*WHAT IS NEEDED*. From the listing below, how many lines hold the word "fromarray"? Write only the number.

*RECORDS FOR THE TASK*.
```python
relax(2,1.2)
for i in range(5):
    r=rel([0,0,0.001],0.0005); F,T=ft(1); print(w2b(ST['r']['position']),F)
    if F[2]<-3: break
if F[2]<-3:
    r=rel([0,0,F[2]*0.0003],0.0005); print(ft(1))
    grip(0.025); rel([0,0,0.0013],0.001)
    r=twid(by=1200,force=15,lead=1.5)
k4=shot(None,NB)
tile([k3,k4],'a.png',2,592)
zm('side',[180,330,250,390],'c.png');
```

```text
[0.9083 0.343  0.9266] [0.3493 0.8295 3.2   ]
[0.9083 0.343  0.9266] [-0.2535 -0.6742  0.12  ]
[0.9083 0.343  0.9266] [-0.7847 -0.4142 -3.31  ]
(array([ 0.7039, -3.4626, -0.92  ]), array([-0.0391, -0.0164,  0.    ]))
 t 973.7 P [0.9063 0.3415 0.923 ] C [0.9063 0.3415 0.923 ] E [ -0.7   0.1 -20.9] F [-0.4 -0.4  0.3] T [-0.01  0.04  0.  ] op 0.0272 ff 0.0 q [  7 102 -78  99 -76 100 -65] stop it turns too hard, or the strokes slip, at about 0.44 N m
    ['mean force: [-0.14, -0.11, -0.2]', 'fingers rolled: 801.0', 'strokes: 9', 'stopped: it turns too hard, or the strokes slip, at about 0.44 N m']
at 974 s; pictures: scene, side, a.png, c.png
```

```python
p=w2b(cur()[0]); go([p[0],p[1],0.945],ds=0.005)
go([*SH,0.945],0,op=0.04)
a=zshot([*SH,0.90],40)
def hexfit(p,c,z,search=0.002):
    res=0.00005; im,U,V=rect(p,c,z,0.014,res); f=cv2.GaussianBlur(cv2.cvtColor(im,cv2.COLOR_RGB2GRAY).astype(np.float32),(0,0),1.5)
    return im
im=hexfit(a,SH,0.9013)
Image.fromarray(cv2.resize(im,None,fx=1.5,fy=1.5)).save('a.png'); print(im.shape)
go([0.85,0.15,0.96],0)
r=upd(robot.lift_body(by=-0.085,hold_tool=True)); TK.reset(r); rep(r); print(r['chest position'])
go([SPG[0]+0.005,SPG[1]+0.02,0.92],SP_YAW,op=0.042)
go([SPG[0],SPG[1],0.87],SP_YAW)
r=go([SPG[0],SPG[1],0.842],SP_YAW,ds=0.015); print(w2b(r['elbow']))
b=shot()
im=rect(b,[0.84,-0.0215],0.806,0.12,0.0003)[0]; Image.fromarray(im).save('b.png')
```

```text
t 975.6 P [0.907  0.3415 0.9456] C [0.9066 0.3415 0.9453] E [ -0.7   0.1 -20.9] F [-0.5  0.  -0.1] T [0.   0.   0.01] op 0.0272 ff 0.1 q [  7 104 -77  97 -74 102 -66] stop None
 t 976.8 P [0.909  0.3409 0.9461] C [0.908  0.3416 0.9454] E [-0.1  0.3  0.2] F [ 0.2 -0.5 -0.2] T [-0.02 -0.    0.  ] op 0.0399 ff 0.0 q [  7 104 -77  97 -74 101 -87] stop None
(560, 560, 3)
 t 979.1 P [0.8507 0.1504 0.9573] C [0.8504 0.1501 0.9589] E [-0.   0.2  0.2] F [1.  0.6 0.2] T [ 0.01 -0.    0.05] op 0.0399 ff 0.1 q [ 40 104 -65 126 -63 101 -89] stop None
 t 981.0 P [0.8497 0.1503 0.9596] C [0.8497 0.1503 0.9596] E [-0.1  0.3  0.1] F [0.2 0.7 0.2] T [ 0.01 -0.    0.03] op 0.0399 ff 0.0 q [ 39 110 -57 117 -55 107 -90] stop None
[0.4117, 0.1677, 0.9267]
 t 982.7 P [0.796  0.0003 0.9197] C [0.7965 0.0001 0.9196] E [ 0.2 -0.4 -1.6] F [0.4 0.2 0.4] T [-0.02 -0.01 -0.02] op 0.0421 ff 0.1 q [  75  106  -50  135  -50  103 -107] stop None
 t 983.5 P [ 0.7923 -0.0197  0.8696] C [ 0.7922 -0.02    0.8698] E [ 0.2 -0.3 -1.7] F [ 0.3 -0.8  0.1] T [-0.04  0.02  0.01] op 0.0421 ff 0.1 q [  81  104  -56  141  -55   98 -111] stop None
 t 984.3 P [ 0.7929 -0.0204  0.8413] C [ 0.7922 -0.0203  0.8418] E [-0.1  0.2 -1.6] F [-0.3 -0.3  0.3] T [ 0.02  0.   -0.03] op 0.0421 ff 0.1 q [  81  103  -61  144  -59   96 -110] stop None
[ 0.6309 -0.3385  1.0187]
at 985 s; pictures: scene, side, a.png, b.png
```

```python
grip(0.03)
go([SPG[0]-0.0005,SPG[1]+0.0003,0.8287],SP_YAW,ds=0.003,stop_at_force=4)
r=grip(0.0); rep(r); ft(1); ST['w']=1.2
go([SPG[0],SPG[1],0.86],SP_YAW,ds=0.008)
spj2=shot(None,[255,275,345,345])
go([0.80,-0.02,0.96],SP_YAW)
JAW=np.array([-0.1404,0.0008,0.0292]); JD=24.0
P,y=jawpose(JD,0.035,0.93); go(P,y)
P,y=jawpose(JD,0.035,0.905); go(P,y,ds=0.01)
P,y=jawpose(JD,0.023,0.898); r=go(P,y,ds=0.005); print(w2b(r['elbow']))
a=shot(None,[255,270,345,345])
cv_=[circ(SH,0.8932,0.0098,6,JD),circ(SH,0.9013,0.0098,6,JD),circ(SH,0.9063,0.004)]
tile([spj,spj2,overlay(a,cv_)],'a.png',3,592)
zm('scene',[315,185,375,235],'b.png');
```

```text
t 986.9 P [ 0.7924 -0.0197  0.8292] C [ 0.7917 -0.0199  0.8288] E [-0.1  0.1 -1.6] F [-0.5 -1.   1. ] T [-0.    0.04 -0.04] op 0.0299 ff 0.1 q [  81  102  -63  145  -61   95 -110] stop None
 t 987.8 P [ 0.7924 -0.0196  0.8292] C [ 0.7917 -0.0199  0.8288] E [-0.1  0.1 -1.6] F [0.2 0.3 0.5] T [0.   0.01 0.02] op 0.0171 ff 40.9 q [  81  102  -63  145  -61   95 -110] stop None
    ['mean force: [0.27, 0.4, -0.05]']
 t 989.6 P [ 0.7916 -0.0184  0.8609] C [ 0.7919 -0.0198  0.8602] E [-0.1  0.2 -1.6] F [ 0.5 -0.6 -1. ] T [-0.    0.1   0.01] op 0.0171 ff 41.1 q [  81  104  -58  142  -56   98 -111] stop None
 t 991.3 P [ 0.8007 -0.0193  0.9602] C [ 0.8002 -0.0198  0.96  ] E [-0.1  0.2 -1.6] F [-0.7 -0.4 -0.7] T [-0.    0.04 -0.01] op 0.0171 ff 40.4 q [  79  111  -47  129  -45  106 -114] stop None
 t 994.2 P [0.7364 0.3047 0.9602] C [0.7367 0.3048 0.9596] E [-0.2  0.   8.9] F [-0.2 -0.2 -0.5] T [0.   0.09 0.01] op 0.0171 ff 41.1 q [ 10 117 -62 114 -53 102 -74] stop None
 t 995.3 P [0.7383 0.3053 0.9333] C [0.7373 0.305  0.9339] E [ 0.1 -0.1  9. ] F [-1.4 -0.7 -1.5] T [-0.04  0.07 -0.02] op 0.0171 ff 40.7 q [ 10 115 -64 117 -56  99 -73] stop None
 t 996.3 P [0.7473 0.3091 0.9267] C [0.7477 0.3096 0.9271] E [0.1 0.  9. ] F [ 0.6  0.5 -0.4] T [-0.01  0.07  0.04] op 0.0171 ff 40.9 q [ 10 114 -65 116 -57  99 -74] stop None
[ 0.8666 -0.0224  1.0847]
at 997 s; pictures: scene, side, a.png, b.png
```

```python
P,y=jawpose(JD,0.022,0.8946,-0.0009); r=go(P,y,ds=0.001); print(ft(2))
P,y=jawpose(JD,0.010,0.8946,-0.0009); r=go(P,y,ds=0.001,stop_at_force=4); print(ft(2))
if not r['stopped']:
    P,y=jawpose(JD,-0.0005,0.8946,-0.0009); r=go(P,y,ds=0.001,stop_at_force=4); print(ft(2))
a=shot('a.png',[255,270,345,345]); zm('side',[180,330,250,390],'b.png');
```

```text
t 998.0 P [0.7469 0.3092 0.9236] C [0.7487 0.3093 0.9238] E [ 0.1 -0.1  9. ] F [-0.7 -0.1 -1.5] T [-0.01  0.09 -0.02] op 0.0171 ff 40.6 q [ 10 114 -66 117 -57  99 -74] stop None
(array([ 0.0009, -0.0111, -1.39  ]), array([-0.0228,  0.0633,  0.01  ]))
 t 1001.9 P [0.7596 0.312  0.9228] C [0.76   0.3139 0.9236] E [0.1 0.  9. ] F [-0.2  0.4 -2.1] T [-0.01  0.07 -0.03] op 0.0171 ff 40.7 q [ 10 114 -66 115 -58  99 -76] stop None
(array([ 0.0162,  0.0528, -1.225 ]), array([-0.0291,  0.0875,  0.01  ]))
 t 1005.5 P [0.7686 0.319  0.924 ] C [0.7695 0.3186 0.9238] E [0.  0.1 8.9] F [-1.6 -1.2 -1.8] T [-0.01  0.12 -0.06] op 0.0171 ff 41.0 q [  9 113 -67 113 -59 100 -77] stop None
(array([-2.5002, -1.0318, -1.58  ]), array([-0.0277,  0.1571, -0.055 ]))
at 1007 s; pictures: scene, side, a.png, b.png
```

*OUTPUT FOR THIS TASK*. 2